В том ли дело, что скупой «чеховский» отбор «повествовательных» деталей передает уже иной лад, на который перешла жизнь после зимнего затишья: «прозрели» окна, настежь распахнута дверь, как ворот, когда стало потеплее, на самой верхушке березы словно уже высматривает летящих из-за моря гостей скворешня… Как будто греются на солнышке ярко освещенная стена и поблескивающая влажным боком лошадка. В картине словно угадывается и таящийся в густой темно-синей тени сосен холодок, и пробуждение весенних соков, набуханье почек в верхушках берез, и звон капели в трубе.
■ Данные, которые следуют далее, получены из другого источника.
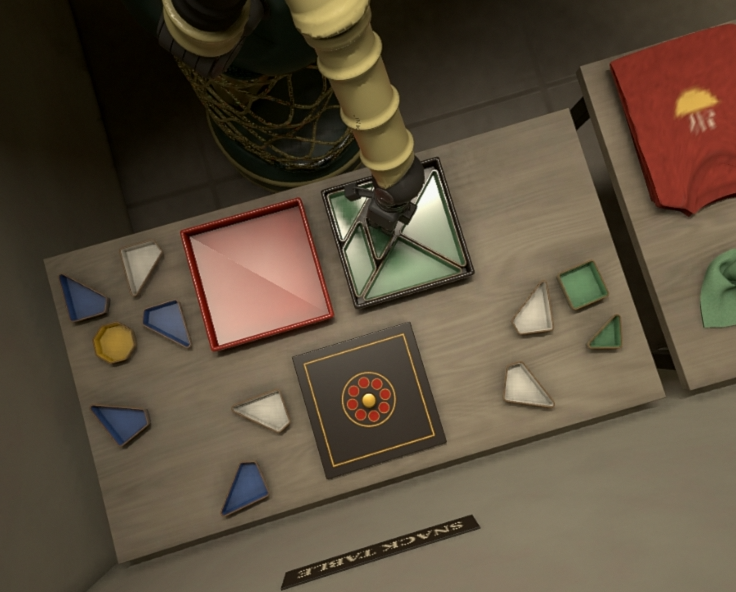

В «Доме с мезонином» в образе Жени — Мисюсь возникает застенчивая нота простой, естественной расцветающей жизни, молодости, красоты, надежды на счастье. С ее отъездом все тускнеет: «На том поле, где тогда цвела рожь и кричали перепела, теперь бродили коровы и спутанные лошади». Исчезает и душевный подъем героя: «Трезвое, будничное настроение овладело мной, и мне стало стыдно всего, что я говорил у Волчаниновых, и по-прежнему стало скучно жить».

В левитановском «Марте» как будто навсегда запечатлелся радостный момент, когда все впереди, все возможно.

Переплетчиков вспоминает один из разговоров с Толстым, когда тот, ворча на Мопассана, говорил: «Вот, например, Марсельеза, она толкает на приступ — это я понимаю».

«Затем разговор коснулся незначительности пейзажа, да и живописи вообще», — записал Переплетчиков.